In our New York Times ad of 1/14/09, which you can read by clicking here, we avoid the discussion of who is really to blame for what happened in Gaza. As you can see by looking at this issue's letters to the editor (see the print edition), which include a representative sample of responses, many of our readers came down heavily on one side or the other. We decided that instead of presenting our perspective once again, we would present two partisans, neither of whom reflects the compassionate tone and attempt to understand the other side that we believe is essential if we are ever to move from the "blame game" to the healing. We hoped thereby to document the extent of each side's inability to hear the suffering of the other side. It is this inability that makes real, tikkunish healing impossible.
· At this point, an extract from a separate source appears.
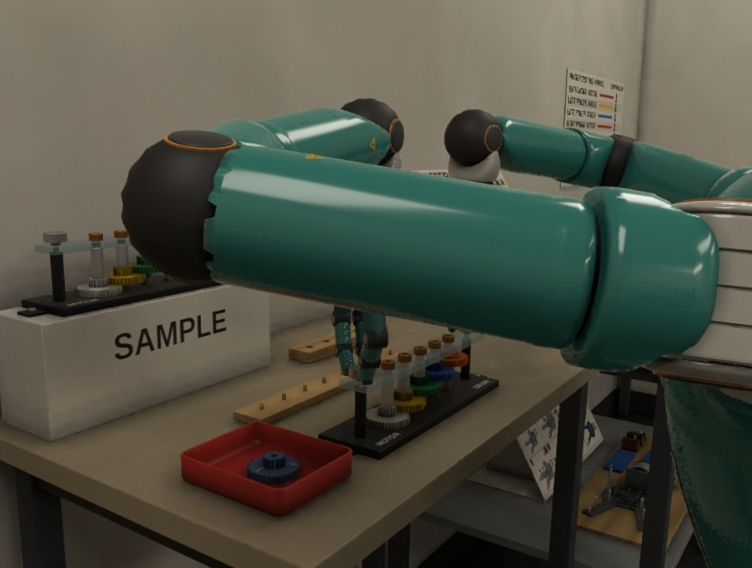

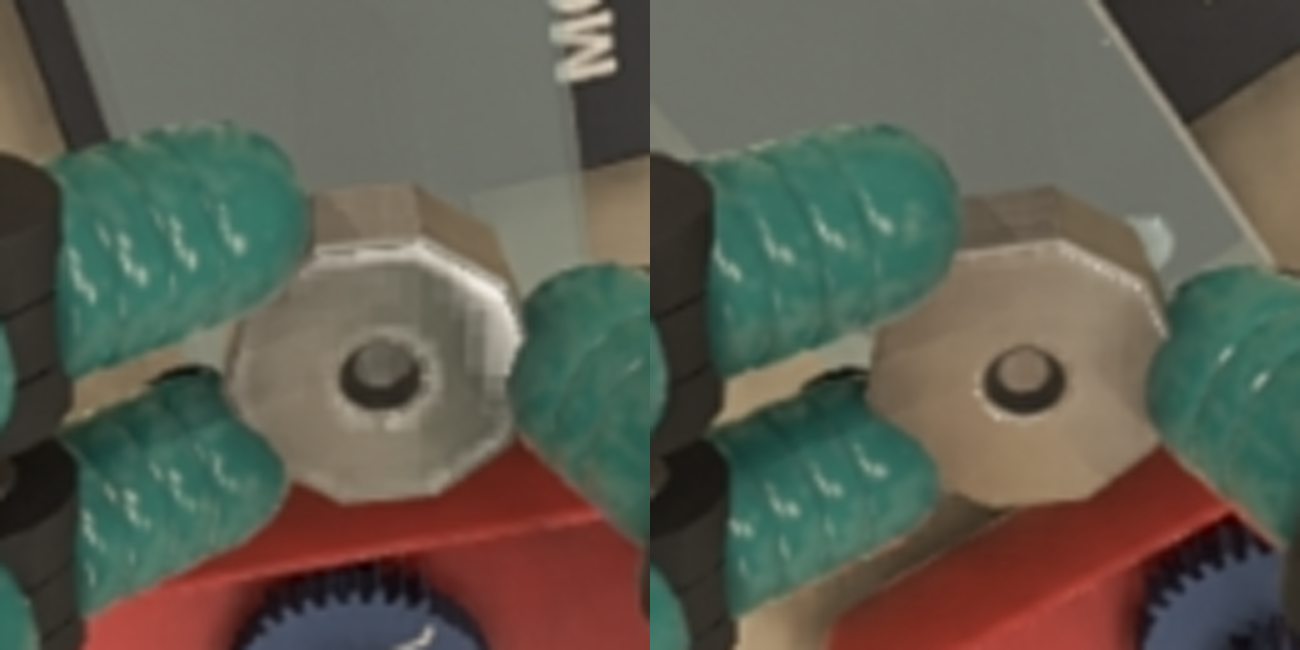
This healing would be better achieved through the approach outlined by Cherie Brown (see the print edition) and is reflected in the proposals that you can read in our ad or in the introduction to our "Israel at 60" issue from May 2008.
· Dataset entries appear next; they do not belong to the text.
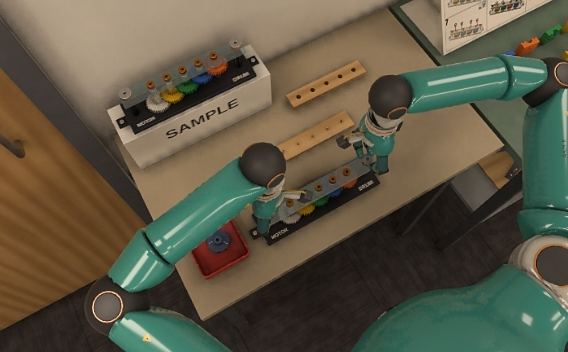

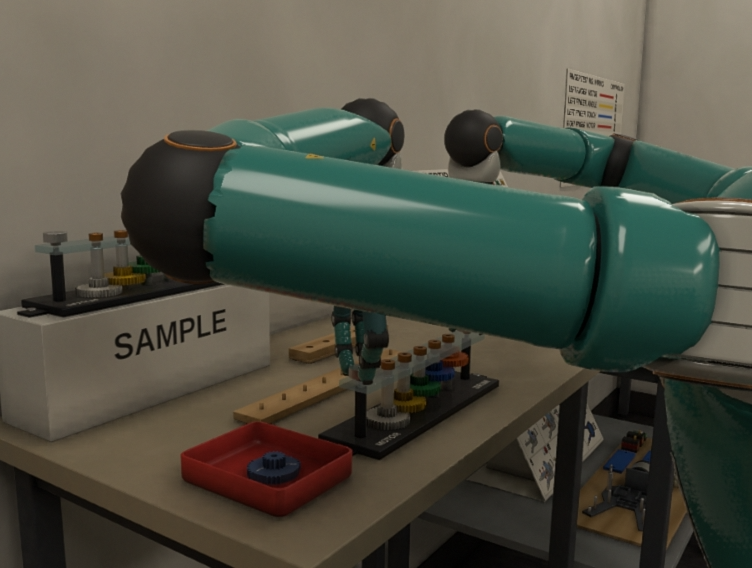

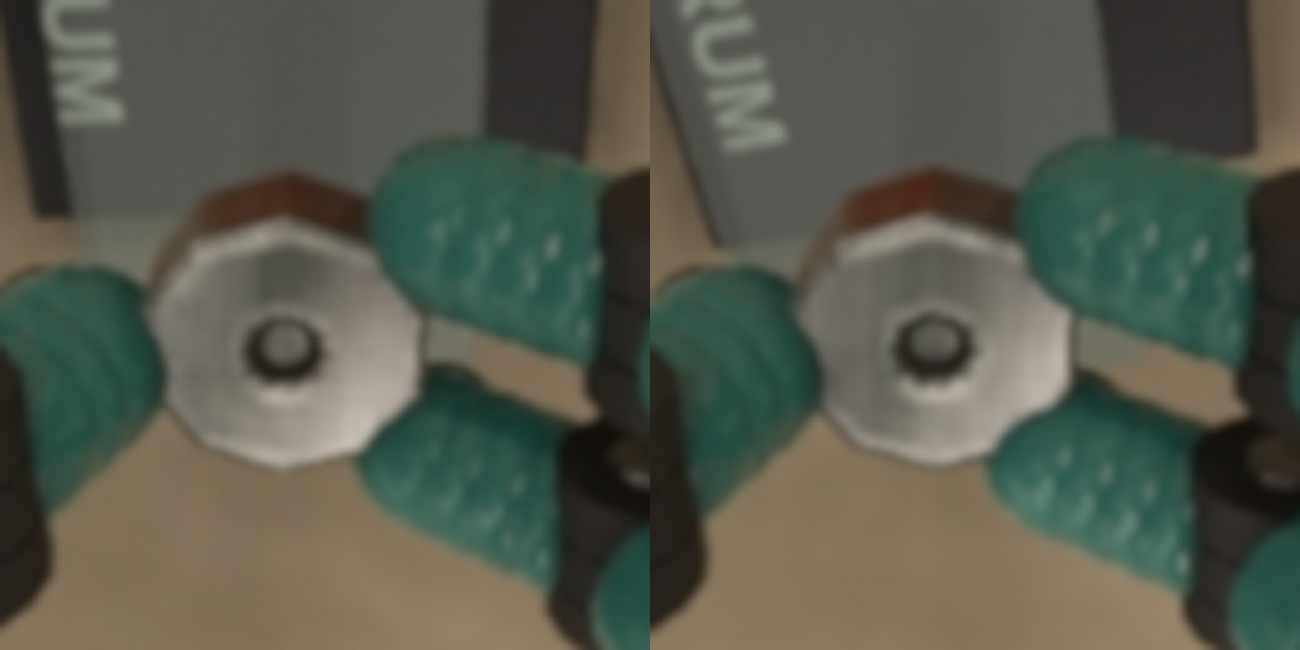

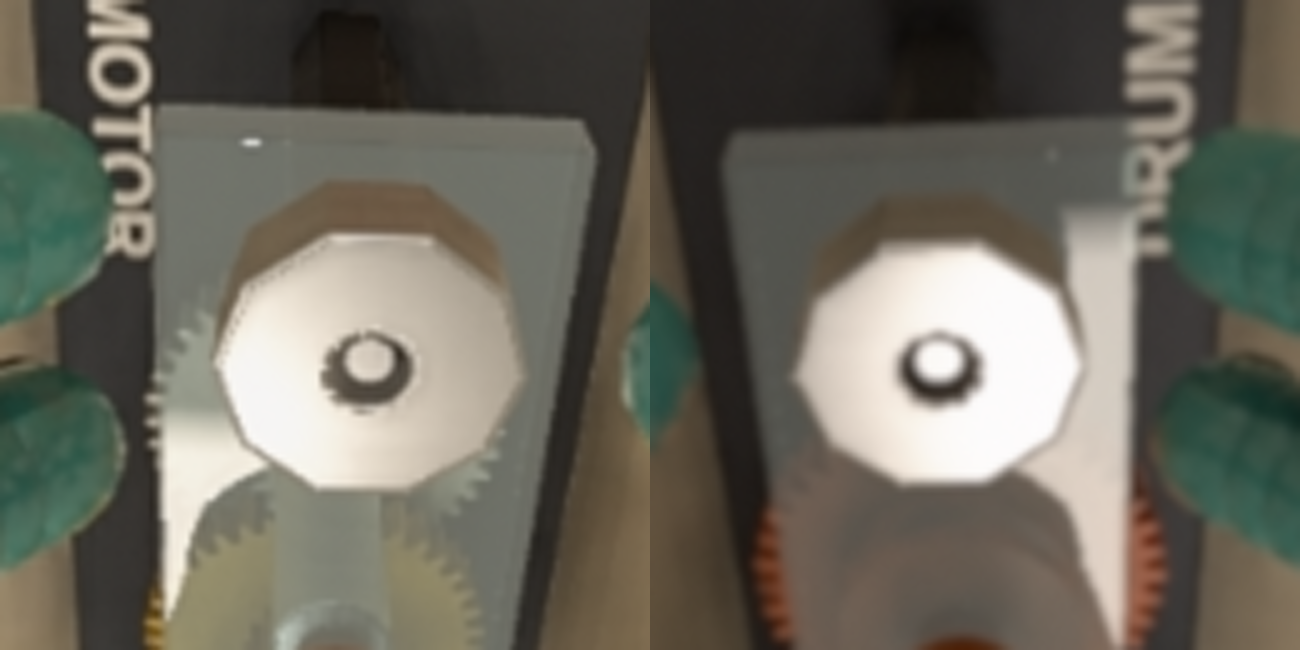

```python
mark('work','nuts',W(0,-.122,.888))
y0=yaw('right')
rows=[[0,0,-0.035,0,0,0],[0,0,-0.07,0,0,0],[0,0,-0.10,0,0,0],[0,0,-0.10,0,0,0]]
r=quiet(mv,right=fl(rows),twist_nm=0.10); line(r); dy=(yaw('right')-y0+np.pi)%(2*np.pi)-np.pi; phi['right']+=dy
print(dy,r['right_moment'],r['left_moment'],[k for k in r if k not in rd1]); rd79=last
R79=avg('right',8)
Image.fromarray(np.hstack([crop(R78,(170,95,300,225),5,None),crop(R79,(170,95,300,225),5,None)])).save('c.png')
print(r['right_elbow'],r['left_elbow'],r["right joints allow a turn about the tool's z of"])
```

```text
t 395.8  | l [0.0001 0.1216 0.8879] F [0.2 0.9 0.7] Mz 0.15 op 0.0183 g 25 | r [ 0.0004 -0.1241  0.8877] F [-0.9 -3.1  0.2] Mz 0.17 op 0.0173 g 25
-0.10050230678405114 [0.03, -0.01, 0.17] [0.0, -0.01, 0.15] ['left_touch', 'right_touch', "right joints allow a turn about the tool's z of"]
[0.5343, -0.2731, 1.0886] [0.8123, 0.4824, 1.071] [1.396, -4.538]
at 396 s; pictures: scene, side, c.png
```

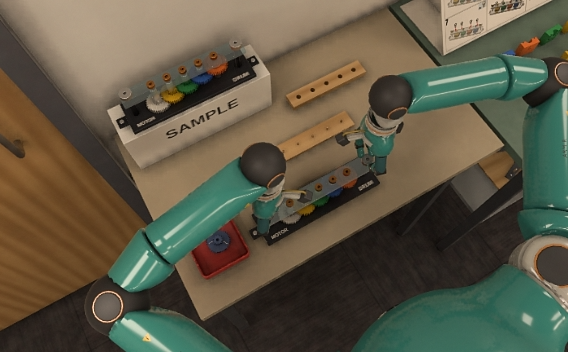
Both print editions can be bought here:
https://www.reachandteach.com/store/index.php?l=product_list&c=30.
Website Editor's note: This article by Doug Lieb responds only to the print version of Jerome Slater's "A Perfect Moral Catastrophe," which you can read by clicking here. Both were printed in the March/April 2009 issue of Tikkun. While that was going to print, Jerome Slater prepared a much longer, footnoted version of his article for the web, which you can read by clicking here, to which Doug Lieb naturally did not have access.
March 31, 2009: Jerome Slater has now written a response to Doug Lieb, here.
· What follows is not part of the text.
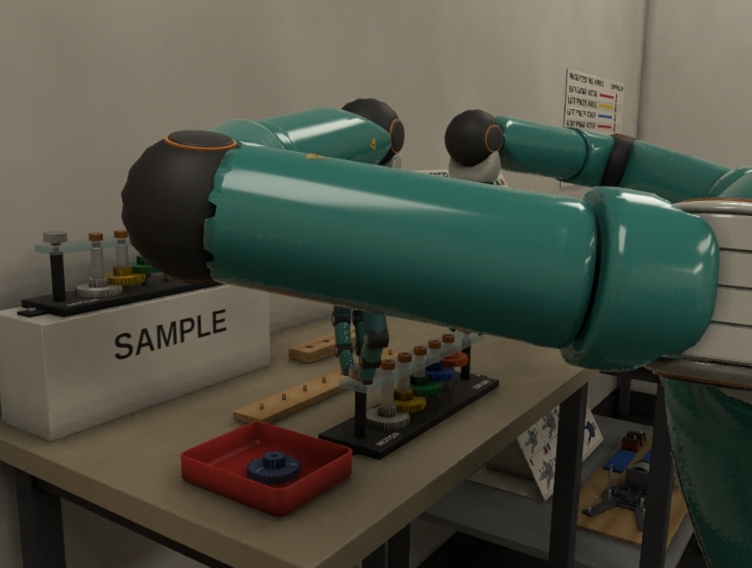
The title of Jerome Slater's "A Perfect Moral Catastrophe" pretty well sums up this comprehensive brief against Israel.
For Slater, Israel doesn't just suffer from bad policymaking. It is rotten to its core. Slater's Israel deliberately blows up hospitals, violates every principle of just war theory, and endangers "the entire world." Its leaders are not to be believed when they say they want peace, nor are its adversaries when they say they want to destroy it. Those looking for the shades of gray of a complex reality should look elsewhere.
To be fair, however, Slater's essay is original and illuminating in its own way. For he has the courage to argue explicitly what most of Israel's critics would rather let linger under the surface: that unless Israel withdraws completely to its pre-1967 borders, Israeli civilians should be allowed to die.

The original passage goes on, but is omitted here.